House easily passes $717B annual defense policy bill
The House on Thursday easily passed the $717 billion annual defense policy bill, keeping it on track to become law before the start of the fiscal year for the first time since fiscal 1997.
The House approved the compromise fiscal 2019 National Defense Authorization Act (NDAA) in a 359-54 vote, sending it to the Senate for a final vote expected as early as next week.
{mosads}“This bill takes a major step forward in rebuilding our military, reforming the Pentagon and better preparing this country to deal with the national security challenges which lay before us,” House Armed Services Committee Chairman Mac Thornberry (R-Texas) said on the House floor.
The bill — named this year after Senate Armed Services Committee Chairman John McCain (R-Ariz.), who is at home undergoing treatment for brain cancer — would authorize about $639 billion for the base budget of the Pentagon and defense programs of the Energy Department. It would also allow for another $69 billion for a war fund known as the Overseas Contingency Operations (OCO) account.
The bill follows with the administration’s request for a 2.6 percent pay raise for troops, an increase of about 15,600 troops across the Army, Navy, Air Force and Marine Corps, and 77 F-35 fighter jets. On ships, the bill exceeds the administration’s request, for a total 13 new ships.
What would have been the most controversial provision of the bill was jettisoned during House-Senate negotiations to reconcile each chamber’s version.
The initial Senate-passed version of the NDAA included a provision that would have blocked President Trump’s plan to save Chinese telecommunications giant ZTE, which had been slapped with penalties after admitting violating sanctions on Iran and North Korea.
The final bill aligns with the initial House-passed version and would ban the government from contracting with ZTE and Huawei, another Chinese telecommunications company, or companies that do business with those two.
Asked Monday why the Senate provision was dropped, House Armed Services staffers told reporters the conference negotiations were focused on what was in the purview of the defense committees.
Thornberry and House Armed Services ranking member Adam Smith (D-Wash.) later told the House Rules Committee the provision was dropped because it would have cost $1 billion that would have had to be cut from mandatory spending. That’s because Trump’s deal with ZTE included a $1 billion fine the government would have to give back if the deal was reversed.

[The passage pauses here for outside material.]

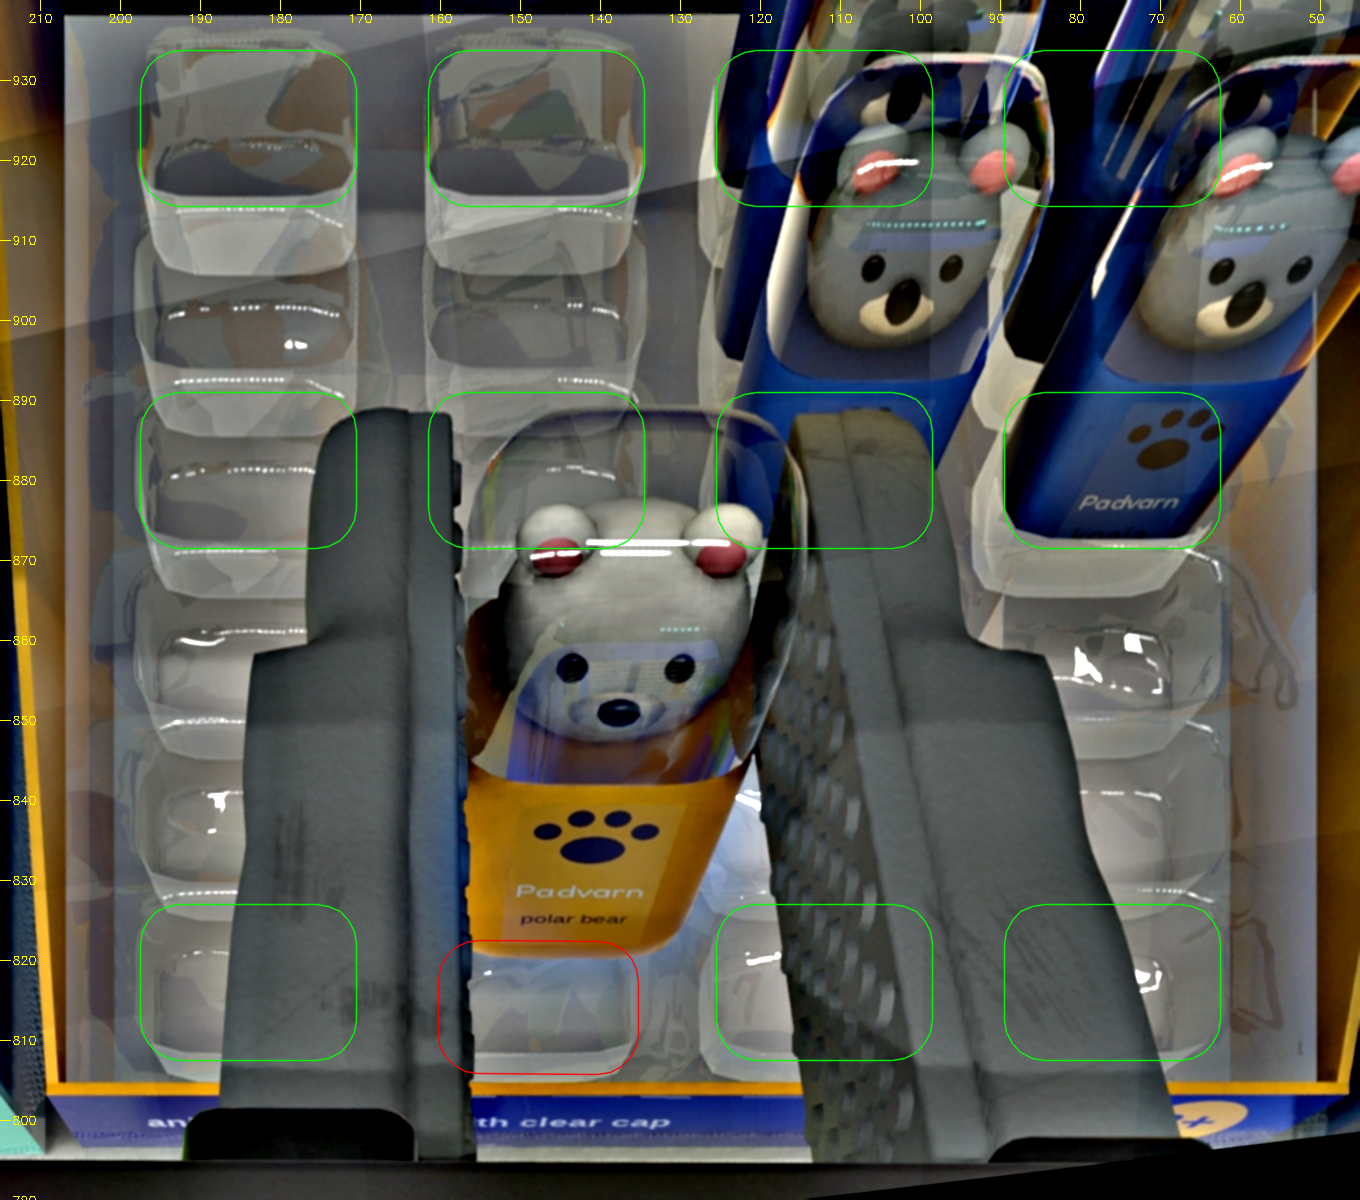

“I don’t agree necessarily with the parliamentarian’s ruling there, that the billion dollars that ZTE paid is something we should have had to offset if we undid the deal, but we have to live by the law,” Smith said Thursday on the floor.
“And this was also mandatory spending, so if we were going to get rid of the ZTE deal and get rid of that billion dollars, we would have literally had to cut retirement, health care from the men and women who serve in the military. I don’t think that’s something that anyone on this floor would have been willing to do.”

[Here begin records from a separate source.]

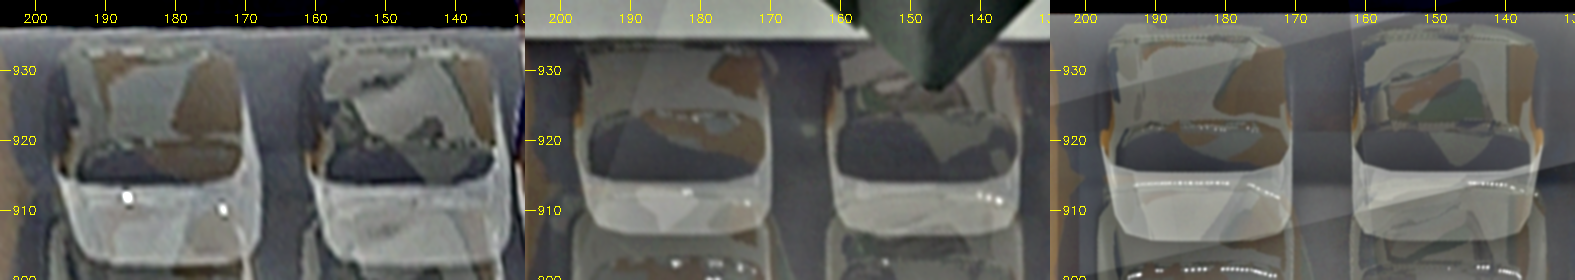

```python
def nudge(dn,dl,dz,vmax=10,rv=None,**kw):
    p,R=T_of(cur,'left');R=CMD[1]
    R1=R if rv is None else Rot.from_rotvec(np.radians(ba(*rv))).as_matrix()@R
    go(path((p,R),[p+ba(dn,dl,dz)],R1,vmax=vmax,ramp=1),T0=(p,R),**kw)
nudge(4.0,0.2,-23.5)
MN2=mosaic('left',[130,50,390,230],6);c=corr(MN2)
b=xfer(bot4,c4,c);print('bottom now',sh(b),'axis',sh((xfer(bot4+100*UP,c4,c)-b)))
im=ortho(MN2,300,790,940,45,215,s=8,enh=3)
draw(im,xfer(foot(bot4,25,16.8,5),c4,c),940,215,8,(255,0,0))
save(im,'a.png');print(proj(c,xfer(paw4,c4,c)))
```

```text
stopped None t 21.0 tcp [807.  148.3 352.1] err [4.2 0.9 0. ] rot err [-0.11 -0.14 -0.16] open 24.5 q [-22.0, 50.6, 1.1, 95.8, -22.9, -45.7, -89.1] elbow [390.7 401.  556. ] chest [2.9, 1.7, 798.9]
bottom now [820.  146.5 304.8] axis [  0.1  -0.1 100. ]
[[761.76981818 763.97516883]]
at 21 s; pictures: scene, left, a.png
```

Also dropped from the final bill was a House-passed provision that would have blocked endangered species protections for the greater sage grouse and the lesser prairie chicken for 10 years.
One closely watched provision that did make it into the final bill was Defense Secretary James Mattis’s request for an ability to waive sanctions on partner countries that have bought Russian arms in the past but want to now buy U.S. weapons.

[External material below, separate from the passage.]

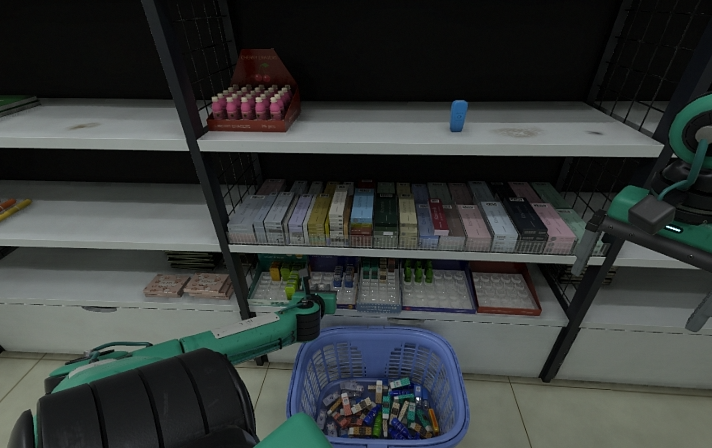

Mattis argued the provision was necessary to more closely align India, Vietnam and Indonesia with the United States, but some Democrats expressed concern the provision would loosen sanctions on Russia.
Mattis did not win a separate fight with Congress over provisions in the bill on Turkey. The final bill would block transfers of the F-35 to Ankara until the Pentagon completes an assessment of U.S.-Turkish relations.
Lawmakers are concerned about Turkey’s plan to buy the S-400 air-defense system from Russia, its detention of American pastor Andrew Brunson and its moves in Syria against U.S.-backed Kurdish forces.